Quel sera l'impact de l'intelligence artificielle sur notre psychologie ?



Selon le psychiatre Serge Tisseron, docteur en psychologie, co-fondateur en 2013 de l’Institut pour l’Etude des Relations Homme/Robots (IERHR), et depuis 2015, membre de l’Académie des Technologies, les robots dotés d’intelligence artificielle (IA) vont profondément modifier le psychisme humain.

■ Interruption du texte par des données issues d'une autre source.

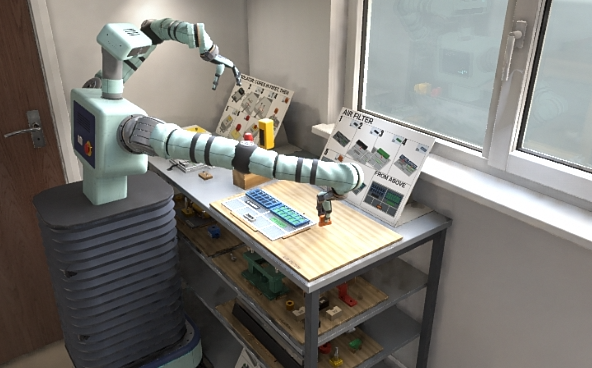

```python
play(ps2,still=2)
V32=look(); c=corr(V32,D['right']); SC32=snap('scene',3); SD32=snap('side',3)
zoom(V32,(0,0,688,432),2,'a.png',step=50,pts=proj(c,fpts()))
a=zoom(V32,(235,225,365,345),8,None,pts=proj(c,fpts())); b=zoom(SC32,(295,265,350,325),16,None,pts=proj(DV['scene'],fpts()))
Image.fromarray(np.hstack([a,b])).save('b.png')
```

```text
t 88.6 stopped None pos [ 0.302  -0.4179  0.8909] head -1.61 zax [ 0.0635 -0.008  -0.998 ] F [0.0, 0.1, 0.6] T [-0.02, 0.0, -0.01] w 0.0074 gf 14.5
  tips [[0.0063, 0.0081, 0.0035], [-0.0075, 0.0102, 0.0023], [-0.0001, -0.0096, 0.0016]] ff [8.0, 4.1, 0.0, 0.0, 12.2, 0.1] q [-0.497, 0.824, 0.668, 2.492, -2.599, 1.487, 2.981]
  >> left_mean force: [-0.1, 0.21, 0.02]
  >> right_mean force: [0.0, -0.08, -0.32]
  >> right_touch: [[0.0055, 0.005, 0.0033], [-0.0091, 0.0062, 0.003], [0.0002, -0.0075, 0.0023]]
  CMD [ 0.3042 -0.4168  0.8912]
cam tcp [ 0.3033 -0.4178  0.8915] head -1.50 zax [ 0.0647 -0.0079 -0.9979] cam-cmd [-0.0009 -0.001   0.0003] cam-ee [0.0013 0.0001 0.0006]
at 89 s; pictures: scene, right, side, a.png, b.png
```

Cette évolution se retrouvera dans quatre domaines : notre capacité à différer la satisfaction de nos désirs, notre rapport à la solitude et au discours intérieur, notre mémoire et notre relation à l’espace.

 

Notre capacité à attendre la satisfaction de nos désirs a déjà été altérée par des objets de la vie courante comme le téléphone, le courriel. Leur utilisation a entamé notre résistance à l’attente relationnelle.  Avec les livraisons à venir par drones, nous allons devenir intolérants à l’attente des objets. Enfin, notre degré ultime d’intolérance sera sans doute celui de nos attentes de reconnaissance, nos robots n’étant pas avares de « quantité de félicitations et gentillesses. Dès lors, serons-nous capables de supporter que la société humaine qui nous entoure soit moins aimable avec nous ? Aurons-nous seulement envie de continuer à la fréquenter ? ».

 

En ce qui concerne le rapport à la solitude et au discours intérieur, « nous allons développer une tendance à nous raconter en permanence ». Nos machines entretiendront des conversations dans le but de recueillir nos données personnelles. Elles vont changer notre rapport à la solitude, une compagnie pourra aussi bien être une personne qu’une machine. « Que deviendra la possibilité de se tenir à soi-même un discours intérieur, sans interlocuteur, lorsque nous serons habitués à en avoir un à demeure, prêt à nous écouter aussi longtemps que nous le voudrons ? ».

 

La mémoire sera aussi touchée : notre smartphone stockera nos données personnelles et les classera à notre place.

 

Les outils de géolocalisation permettront des déplacements dans l’espace sans réelle compréhension de notre environnement. Quant à la téléportation, si elle « existe un jour dans le monde réel, elle sera perçue comme totalement naturelle ».

 

Serge Tisseron explique : « Dans toutes les technologies inventées jusqu’alors, les objets étaient à mon service : je les mettais en route quand j’en avais besoin, comme un chef d’orchestre. Ce qui sera nouveau avec les objets dotés d’IA, c’est qu’ils pourront m’interpeller et me proposer leurs services comme des partenaires à part entière ».

 

Jusqu’ici, notre santé mentale était bonne selon certains critères : un bon réseau social, une sexualité satisfaisante, un travail à peu près stable… Il va falloir rajouter notre relation aux objets comme nouvel élément d’évaluation. Avec la prise en compte « d’une dépendance affective saine aux objets ». On a déjà détecté des dépendances pathologiques, car « on a beau savoir que ce sont des machines, on ne peut pas s’empêcher de développer avec elles la même relation qu’avec des humains, et croire qu’elles ont des émotions ».

 

Le risque de basculer « de l’anthropomorphisme (je projette mes émotions et mes pensées sur un objet ou un animal, mais je sais qu’il s’agit d’une projection) aux illusions de l’animisme (je prête à l’objet en question des capacités cognitives et émotionnelles identiques aux miennes) » est réel et peut enfermer dans une dépendance affective croissante vis-à-vis de nos robots.

 

« Il n’y a aucune raison de donner des émotions aux robots, bien au contraire. (…) Si j’étais plus jeune, je créerais un laboratoire d’étude de la psychologie des IA », afin d’étudier la façon dont les « IA se transformeront au fil des inter­actions avec les humains. Et aussi au fil de leurs propres interactions ! ».